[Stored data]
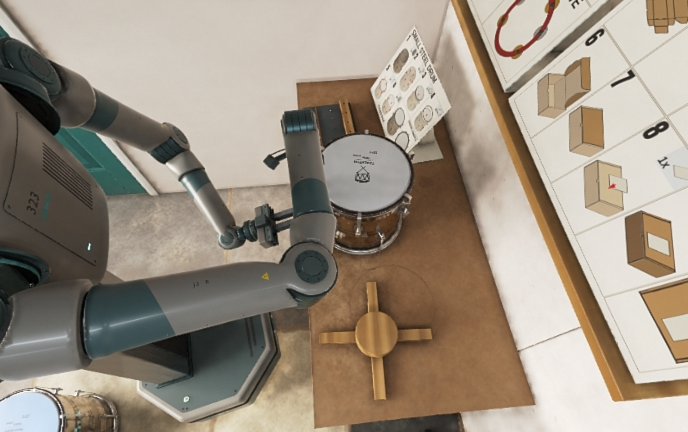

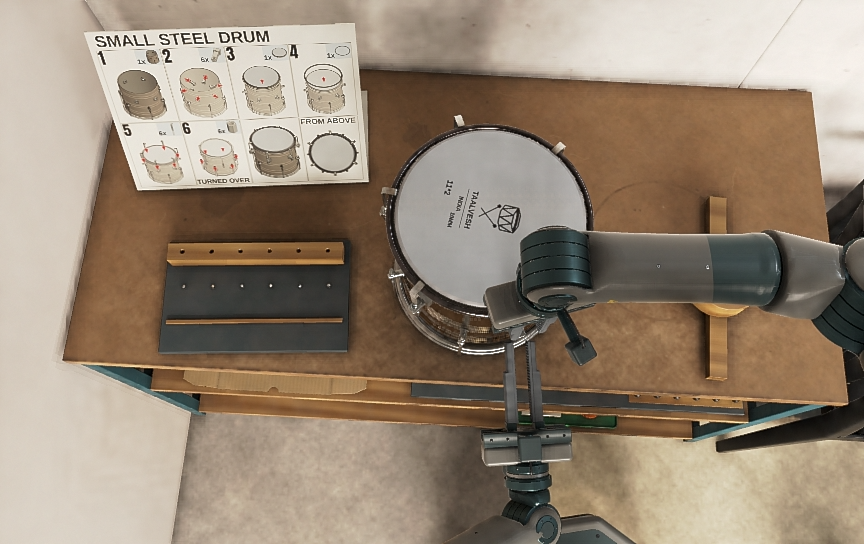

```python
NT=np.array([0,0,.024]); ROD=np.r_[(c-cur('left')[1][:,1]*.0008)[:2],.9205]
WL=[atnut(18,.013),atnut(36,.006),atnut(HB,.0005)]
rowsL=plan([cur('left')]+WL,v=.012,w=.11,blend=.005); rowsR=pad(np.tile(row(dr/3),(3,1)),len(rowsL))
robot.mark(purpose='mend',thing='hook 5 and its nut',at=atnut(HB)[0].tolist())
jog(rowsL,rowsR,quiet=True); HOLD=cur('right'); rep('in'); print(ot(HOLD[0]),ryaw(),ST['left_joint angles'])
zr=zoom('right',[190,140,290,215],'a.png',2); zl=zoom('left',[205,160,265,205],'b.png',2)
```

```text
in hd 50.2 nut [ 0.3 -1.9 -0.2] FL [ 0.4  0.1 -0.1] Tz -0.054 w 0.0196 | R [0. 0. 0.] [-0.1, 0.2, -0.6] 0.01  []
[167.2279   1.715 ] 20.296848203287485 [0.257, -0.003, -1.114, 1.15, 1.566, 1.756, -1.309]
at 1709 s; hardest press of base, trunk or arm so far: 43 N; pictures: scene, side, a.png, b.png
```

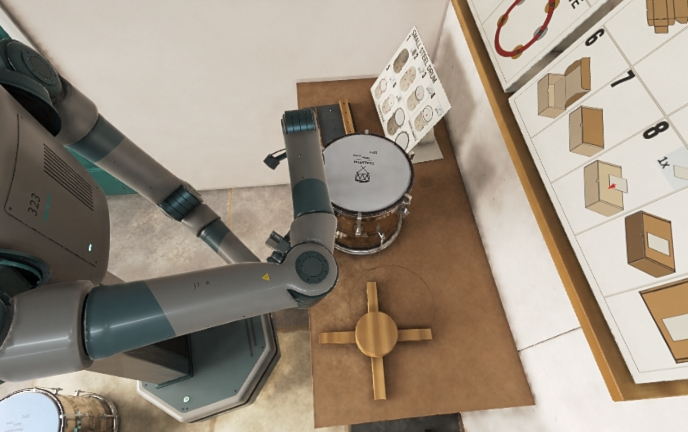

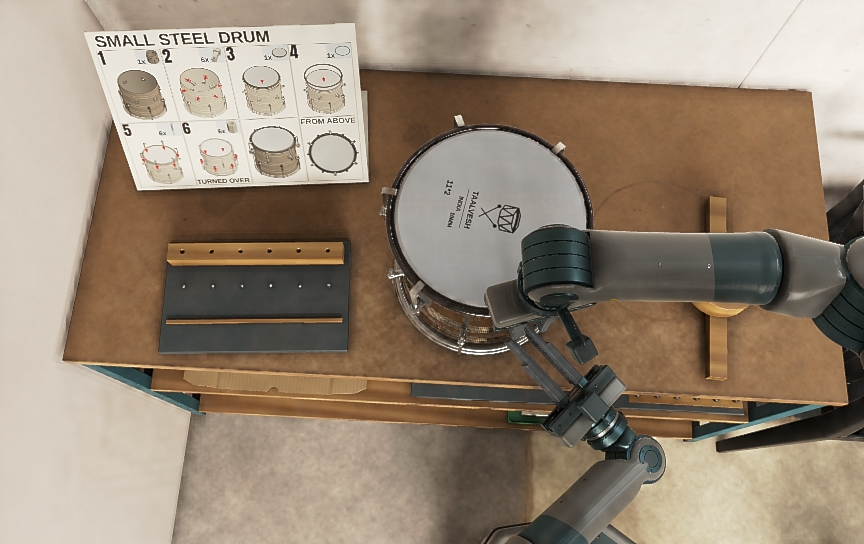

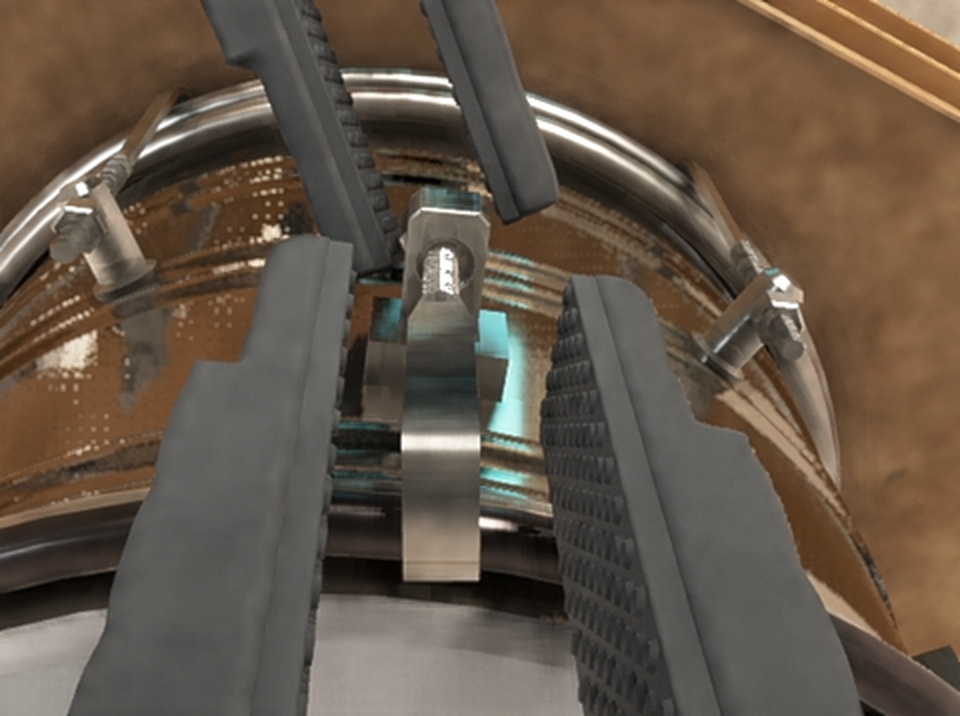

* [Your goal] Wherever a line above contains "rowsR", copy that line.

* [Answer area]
rowsL=plan([cur('left')]+WL,v=.012,w=.11,blend=.005); rowsR=pad(np.tile(row(dr/3),(3,1)),len(rowsL))
jog(rowsL,rowsR,quiet=True); HOLD=cur('right'); rep('in'); print(ot(HOLD[0]),ryaw(),ST['left_joint angles'])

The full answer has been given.